The transaction that proved Bitcoin worked
Before 22 May 2010, Bitcoin was an idea. A whitepaper, a bit of code, a small group of cypherpunks mining coins on their laptops and arguing on forums. It had no price, no exchanges, no real-world use. It was money that nobody had ever actually spent.
Laszlo changed that. He posted on the Bitcointalk forum offering 10,000 BTC to anyone who'd order him a couple of pizzas. A teenager took him up on it, placed the order, and history was made. It was the first documented time Bitcoin was used to buy something real.
That's the moment Bitcoin stopped being a thought experiment and became money. Someone valued it. Someone accepted it. The loop closed. Everything that's happened since, every exchange, every ETF, every "have fun staying poor", traces back to two pizzas in Florida.
Don't feel sorry for Laszlo
It's easy to do the maths and wince. £570 million for dinner. But here's the thing the headlines always miss: Laszlo knows. He's spoken about it plenty over the years, and he's never been the guy crying into his keyboard. He understood exactly what he was doing, he was bootstrapping a currency by being the first person willing to spend it.
Money only has value if it moves. If everyone in 2010 had simply hodled and nobody ever transacted, Bitcoin would've been a dead curiosity. Laszlo proving you could buy stuff with it was arguably worth more to the network than the coins themselves. He paid the price so the rest of us could have the thing.
That's proof of work in the most literal sense. Somebody had to go first.
The lesson nobody talks about
Bitcoin Pizza Day usually gets framed as a cautionary tale, "look at the idiot who spent a fortune." We see it differently.
It's a reminder that Bitcoin is meant to be used. Not just hoarded in cold storage and stared at. Spent. Circulated. Put to work. The whole point of sound money is that it's money, a tool for trade, not just a number to watch go up.
It's also a reminder of how far we've come. In 2010, you had to beg a forum stranger to accept your coins.

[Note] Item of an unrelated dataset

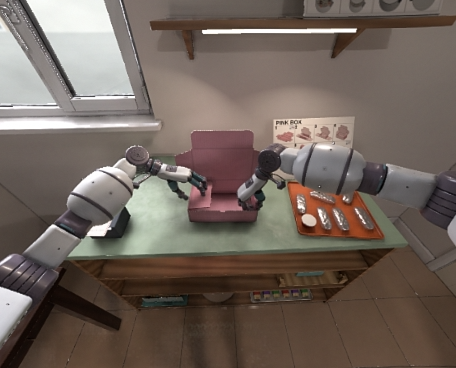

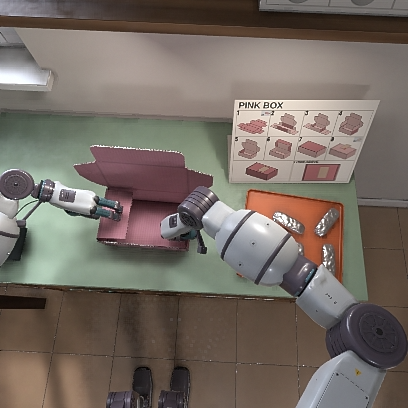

Today you can pay for your morning coffee, your flights, and, ahem, your sneakers over the Lightning Network in seconds.
The financial system Laszlo helped kick off is now genuinely usable, and getting more so every year.
How to celebrate (the Satoshoes way)
- Order a pizza. Obviously. It's tradition. Bonus points if you can find somewhere that accepts sats.
- Spend a few sats today. Even a tiny Lightning payment. Keep the money moving. That's the spirit of the day.
- Tell someone the story. Pizza Day is one of the best orange-pilling moments of the year, it's funny, it's human, and it gets people asking questions. That's how it starts.
- Wear the message. Nothing sparks a Pizza Day conversation quite like turning up in a pair of Bitcoin sneakers. Or the New Pizza Day Tee's. Just saying.
So here's to Laszlo, to two pizzas, and to the most important meal in monetary history. Sixteen years on, the network he helped prove is stronger than ever.
Stack sats. Wear the message. We are all Satoshi. 🍕🟠
Happy Bitcoin Pizza Day from all of us at Satoshoes.